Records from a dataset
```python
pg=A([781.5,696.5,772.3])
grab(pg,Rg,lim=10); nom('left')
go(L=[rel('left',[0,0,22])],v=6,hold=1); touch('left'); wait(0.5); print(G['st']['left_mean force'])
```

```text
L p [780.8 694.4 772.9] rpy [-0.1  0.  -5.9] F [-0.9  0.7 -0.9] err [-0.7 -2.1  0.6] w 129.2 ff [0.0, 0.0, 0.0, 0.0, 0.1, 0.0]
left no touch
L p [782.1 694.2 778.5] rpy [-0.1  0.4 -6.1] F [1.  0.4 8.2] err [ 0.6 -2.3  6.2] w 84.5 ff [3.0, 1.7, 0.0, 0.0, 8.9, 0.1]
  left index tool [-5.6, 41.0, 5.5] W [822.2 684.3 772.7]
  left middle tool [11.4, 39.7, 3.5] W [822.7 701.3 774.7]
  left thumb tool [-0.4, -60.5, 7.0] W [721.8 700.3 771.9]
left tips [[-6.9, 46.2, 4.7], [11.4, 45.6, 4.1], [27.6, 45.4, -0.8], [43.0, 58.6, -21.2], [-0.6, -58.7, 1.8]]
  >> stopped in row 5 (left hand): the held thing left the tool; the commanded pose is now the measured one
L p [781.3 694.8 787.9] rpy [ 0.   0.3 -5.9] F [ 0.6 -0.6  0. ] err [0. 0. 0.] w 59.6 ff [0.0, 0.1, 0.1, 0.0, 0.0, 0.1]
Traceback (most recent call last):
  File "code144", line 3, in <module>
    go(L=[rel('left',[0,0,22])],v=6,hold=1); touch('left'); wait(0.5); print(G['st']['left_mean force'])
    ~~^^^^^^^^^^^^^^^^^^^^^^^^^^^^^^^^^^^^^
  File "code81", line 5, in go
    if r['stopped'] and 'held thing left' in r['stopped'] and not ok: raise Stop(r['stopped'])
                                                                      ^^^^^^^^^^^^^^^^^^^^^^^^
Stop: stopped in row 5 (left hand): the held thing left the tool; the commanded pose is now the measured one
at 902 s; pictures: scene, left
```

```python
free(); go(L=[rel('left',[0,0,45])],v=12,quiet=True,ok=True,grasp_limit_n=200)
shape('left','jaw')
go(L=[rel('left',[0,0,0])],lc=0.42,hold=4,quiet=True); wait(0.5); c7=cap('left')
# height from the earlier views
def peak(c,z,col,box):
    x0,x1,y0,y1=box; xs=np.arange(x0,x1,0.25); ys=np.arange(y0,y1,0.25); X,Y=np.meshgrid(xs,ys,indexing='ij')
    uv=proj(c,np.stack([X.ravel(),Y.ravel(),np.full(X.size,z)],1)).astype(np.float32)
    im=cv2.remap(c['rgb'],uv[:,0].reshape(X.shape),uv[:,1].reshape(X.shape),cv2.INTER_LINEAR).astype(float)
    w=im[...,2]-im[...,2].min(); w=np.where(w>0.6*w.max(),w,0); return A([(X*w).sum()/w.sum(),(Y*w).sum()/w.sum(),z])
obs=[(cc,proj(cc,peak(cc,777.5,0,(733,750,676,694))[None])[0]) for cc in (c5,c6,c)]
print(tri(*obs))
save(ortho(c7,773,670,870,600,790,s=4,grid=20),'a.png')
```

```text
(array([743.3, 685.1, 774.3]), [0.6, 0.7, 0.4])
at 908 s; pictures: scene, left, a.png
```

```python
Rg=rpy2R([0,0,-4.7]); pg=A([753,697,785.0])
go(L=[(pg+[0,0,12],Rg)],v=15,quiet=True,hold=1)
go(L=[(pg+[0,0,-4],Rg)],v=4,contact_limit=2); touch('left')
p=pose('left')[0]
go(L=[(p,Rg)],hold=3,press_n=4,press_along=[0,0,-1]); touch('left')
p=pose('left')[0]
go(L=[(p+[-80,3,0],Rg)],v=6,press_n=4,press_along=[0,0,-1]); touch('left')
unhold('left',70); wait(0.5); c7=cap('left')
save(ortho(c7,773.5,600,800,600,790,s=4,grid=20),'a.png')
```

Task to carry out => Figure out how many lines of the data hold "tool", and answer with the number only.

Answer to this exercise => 5